Logotipo do(a) Plano de Saúde Plano de Saúde 16/03/2017 Planodesaude.net
Deixe o alimento ser teu remédio e remédio ser o teu alimento © Fornecido por QuinStreet, Inc. Deixe o alimento ser teu remédio e remédio ser o teu alimento

A frase de Hipócrates, pai da medicina, foi dita há mais de 2.380 anos.  Se os remédios e tratamentos modernos evoluíram, porque as pessoas estão tão doentes? 

Você já deve ter se perguntado essa questão. Cada vez mais há aqueles que se perguntam se a resposta já não estava na sabedoria grega de milênios atrás, que identificava nos alimentos a fonte da saúde e da cura. As doenças poderiam ser evitadas com atitudes simples. O uso dos remédios, depois que um problema de saúde se manifestou, é uma luta contra uma situação já instalada. O tempo, energia, dinheiro que são gastos em remédios e tratamentos poderiam ser economizados se fossem gastos na boa alimentação.

O mais estranho é que a tentativa de buscar uma cura natural nos alimentos ainda é chamada de “medicina alternativa”. A questão é que “alternativa” se refere a algo que não é aceito ou não é modelo vigente. O oposto de “medicina alternativa” é o que é chamado atualmente de medicina ortodoxa ou alopática, que determina o padrão adotado pela maioria.

É surpreendente que, por milênios, até o século dezenove, a medicina foi praticada exclusivamente de acordo com o médico grego Hipócrates, que viveu de 460 a 377 A.C., e foi o fundador da medicina natural. Portanto, na maior parte da história a medicina natural sempre foi o padrão de tratamento. Ele ensinou que o princípio fundamental da medicina deve ser o respeito às forças curativas da natureza, que habitam em cada organismo vivo.
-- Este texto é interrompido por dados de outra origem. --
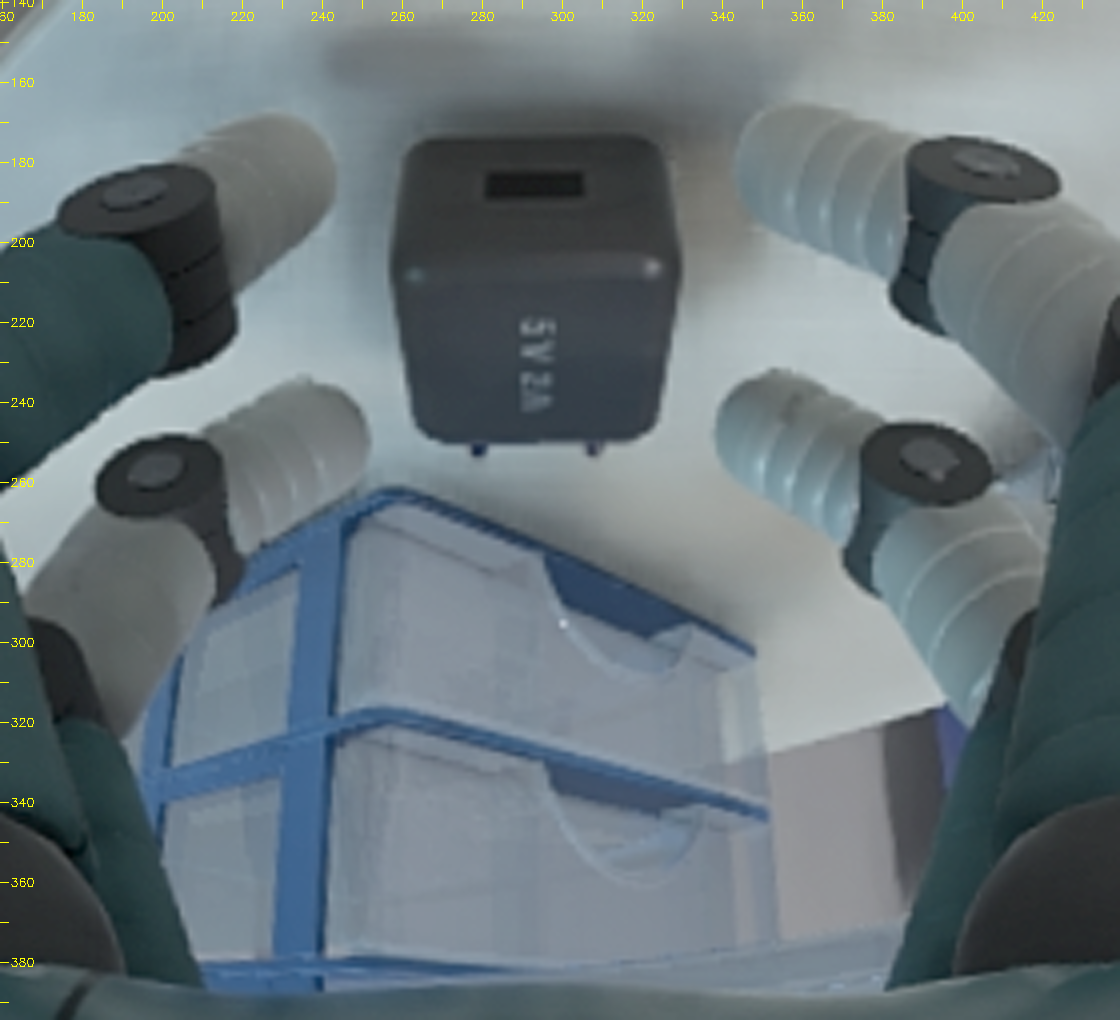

Hipócrates considerava a doença como uma consequência natural, que forçava a pessoa a perceber os desequilíbrios da sua saúde. Ele confiava profundamente em uma boa alimentação e relacionava os sintomas de toda doença à má nutrição e maus hábitos na comida. Reforçava sempre “deixe que o alimento seja seu remédio e remédio seja seu alimento”, conselho que, até hoje, não perdeu a validade.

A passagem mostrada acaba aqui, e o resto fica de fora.